Desta forma, se a matéria existisse como uma necessidade absoluta, todas as partes dela deveriam existir necessariamente. Porém, as partes não existem necessariamente, pois uma mesa nem sempre foi uma mesa e uma caneta nem sempre foi uma caneta. Sendo assim, se as partes não existem necessariamente, o todo também não existe necessariamente. Logo, a matéria não existe necessariamente e não é Deus. Pois como se percebeu, Deus é um ser que existe necessariamente por si mesmo.

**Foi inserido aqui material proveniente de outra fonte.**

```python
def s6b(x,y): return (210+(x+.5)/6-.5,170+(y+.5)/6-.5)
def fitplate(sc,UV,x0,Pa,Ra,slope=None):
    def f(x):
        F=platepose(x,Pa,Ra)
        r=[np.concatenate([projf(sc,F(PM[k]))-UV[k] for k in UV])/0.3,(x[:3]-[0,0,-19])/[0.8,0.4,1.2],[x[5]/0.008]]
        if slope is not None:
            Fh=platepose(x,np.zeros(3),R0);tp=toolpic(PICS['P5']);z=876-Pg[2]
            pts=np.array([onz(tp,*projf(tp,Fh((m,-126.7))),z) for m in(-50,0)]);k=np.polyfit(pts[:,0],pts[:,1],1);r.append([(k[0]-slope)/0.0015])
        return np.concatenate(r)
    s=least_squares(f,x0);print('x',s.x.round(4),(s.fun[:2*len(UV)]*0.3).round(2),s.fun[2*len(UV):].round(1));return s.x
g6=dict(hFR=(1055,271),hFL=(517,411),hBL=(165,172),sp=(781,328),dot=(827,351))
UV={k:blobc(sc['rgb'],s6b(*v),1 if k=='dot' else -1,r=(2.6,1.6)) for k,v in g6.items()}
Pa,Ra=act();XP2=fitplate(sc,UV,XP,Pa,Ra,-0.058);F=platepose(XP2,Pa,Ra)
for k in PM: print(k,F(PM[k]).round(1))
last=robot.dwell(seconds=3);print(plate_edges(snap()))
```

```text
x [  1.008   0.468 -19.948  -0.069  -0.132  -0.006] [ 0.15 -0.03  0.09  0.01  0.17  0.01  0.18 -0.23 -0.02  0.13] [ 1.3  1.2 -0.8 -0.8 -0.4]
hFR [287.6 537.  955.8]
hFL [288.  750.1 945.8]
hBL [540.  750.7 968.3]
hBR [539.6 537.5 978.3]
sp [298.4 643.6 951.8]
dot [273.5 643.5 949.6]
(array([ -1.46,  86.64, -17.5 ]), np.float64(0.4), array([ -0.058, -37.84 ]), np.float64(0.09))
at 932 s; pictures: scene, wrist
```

Portanto, fica claro no pensamento de Voltaire que Deus se revela aos homens por meio de sua razão, no entanto esta mesma razão não é capaz de conhecer a realidade transcendente. E a existência de Deus é algo inegável, pois a natureza proclama sua existência, ou seja, as provas de sua existência são tiradas da ordem inerente que existe na natureza e esta ordem se dá pelo fim com que cada coisa se relaciona no universo.